And, you know, some of the design features that they have in this wild animal sanctuary are lessons we can take kind of in our own sort of trauma-informed design. Like one is low density. So these animals have large acre habitats, and there’s not a lot of them in the same enclosure. They have environmental complexity. They have toys to play with that are appropriate to their species. So if they’re cats that like to climb, they have lots of climbing structures and opportunities. If they’re bears who like to explore there’s different scenarios for them to do that.
And then the other thing they do is with transition. So when an animal comes in, it’s not this sort of abrupt and here’s your new home, which is super scary and super threatening, and you don’t know what to expect. But the transition is very gradual and takes place over a pretty long period of time. So the animal can become more trusting and understand that this isn’t going to be threatening for me.
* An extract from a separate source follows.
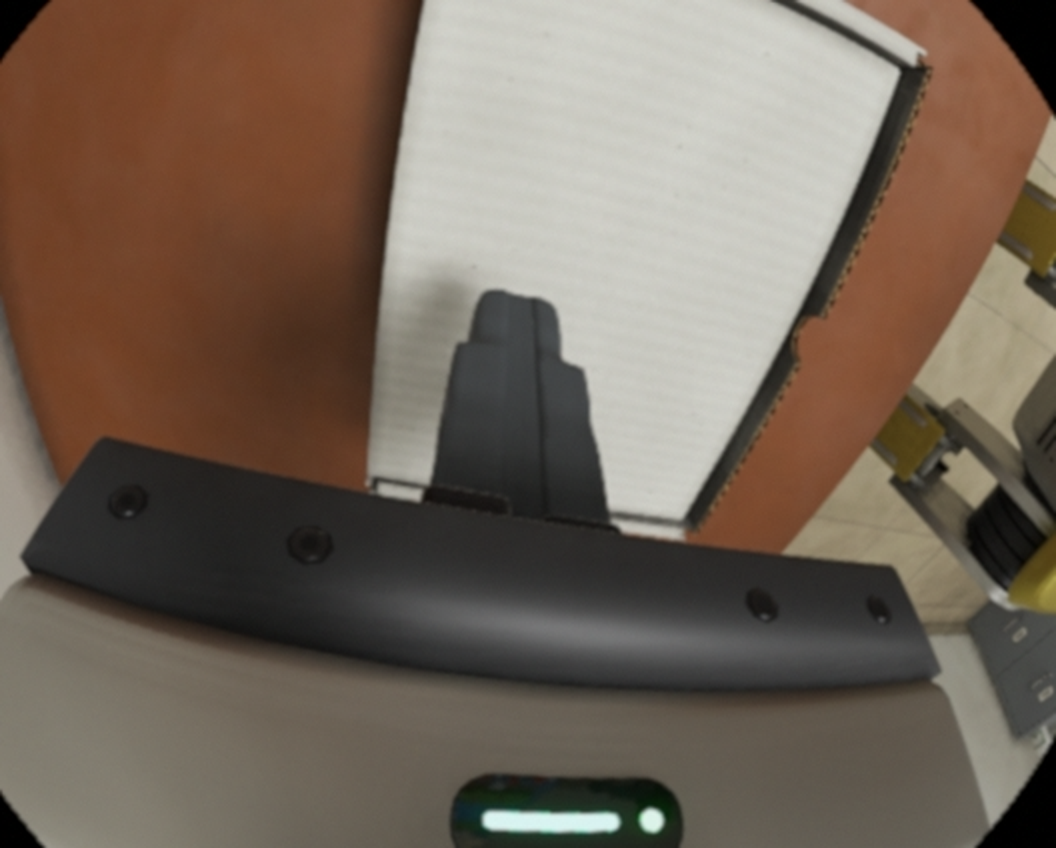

Another feature of the wild animal sanctuary is that as a visitor, you observe them from a 30-foot-high elevated walkway and you’re never on their ground level. And so for these wild animals, this space exists above their visual field. it’s beyond their body or their scope of reach. And so they don’t perceive you as a threat.
And this is different than humans because we’re one of the few species who have this notion of extra personal space. And cognitive neuroscientist, Colin Ellard writes about this phenomenon a lot where there’s a part of our brain that understands this sense of the infinite or kind of, sometimes we associate with divinity when we see these distant expanses and stuff like that.
And that when we look up to the sky or to these distant expanses, it primes us to think about these very positive notions of kind of sublime, or like I said, maybe divinity. And so this idea for humans of lifting the gaze to inspire these positive thoughts could be really beneficial in all of our environments, but especially for trauma informed design. (J: like a healing environment). Yeah. (J: Right). So, that’s not one that’s in our kind of typical playbook of evidence-based design, but it should be. Kind of this idea of lifting the gaze and what kind of positive thoughts that inspires…
Davis: Right, I am so interested in that Meredith…
Janet: I don’t know if you noticed that I leaned in, right. I was like, really? Yeah. Okay. (laughs).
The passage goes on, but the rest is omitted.